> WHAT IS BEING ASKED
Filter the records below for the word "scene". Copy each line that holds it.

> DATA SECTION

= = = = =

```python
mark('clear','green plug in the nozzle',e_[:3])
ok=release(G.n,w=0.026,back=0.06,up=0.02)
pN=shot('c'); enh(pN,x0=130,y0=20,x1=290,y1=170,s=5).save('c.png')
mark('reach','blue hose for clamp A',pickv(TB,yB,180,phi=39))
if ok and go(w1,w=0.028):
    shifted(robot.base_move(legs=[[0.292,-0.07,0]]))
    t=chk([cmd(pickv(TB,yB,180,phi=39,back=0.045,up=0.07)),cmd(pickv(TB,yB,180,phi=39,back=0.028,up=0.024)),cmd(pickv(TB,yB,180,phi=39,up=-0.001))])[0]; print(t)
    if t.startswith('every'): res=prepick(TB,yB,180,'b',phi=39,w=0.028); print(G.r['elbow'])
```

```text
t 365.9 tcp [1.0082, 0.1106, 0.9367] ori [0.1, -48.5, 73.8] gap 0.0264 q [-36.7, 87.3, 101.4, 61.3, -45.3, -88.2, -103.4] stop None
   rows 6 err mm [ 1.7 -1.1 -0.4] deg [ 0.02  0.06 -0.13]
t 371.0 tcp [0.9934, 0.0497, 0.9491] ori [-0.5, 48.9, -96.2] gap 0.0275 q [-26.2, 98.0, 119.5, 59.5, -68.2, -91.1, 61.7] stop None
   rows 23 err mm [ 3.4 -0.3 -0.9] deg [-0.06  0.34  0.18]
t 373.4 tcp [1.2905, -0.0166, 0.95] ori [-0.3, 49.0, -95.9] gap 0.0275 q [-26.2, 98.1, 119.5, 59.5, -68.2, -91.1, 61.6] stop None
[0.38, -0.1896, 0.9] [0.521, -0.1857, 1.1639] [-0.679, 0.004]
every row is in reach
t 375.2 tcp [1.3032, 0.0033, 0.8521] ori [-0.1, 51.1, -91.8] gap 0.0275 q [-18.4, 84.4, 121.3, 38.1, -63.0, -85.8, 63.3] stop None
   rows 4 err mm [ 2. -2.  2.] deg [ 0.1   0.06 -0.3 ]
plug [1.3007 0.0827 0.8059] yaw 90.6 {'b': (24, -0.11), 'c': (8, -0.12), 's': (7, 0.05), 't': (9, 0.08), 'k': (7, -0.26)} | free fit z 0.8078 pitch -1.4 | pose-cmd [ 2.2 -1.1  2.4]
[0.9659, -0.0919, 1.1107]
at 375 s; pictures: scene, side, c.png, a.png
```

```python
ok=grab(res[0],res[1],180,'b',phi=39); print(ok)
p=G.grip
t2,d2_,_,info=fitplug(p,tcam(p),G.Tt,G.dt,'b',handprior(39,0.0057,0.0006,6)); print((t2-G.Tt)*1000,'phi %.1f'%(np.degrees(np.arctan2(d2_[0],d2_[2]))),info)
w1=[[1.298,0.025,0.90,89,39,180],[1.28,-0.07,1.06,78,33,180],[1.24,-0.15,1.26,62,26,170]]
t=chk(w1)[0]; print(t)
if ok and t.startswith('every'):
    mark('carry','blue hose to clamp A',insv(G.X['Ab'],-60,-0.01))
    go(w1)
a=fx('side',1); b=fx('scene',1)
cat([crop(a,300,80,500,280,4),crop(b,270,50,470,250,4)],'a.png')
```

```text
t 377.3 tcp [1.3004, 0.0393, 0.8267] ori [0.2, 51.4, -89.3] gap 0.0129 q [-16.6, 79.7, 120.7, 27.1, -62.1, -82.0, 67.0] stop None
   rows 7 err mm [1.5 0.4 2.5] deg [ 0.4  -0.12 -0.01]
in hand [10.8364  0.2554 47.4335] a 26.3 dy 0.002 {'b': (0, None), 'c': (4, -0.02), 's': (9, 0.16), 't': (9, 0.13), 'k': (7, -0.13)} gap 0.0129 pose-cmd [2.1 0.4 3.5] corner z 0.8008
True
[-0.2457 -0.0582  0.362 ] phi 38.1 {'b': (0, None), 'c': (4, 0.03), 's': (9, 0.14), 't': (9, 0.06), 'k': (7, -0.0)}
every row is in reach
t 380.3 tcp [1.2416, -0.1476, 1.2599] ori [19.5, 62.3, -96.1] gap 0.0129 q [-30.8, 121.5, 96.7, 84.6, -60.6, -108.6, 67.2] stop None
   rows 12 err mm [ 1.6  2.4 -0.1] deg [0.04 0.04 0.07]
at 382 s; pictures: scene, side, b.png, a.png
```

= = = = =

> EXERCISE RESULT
at 375 s; pictures: scene, side, c.png, a.png
a=fx('side',1); b=fx('scene',1)
at 382 s; pictures: scene, side, b.png, a.png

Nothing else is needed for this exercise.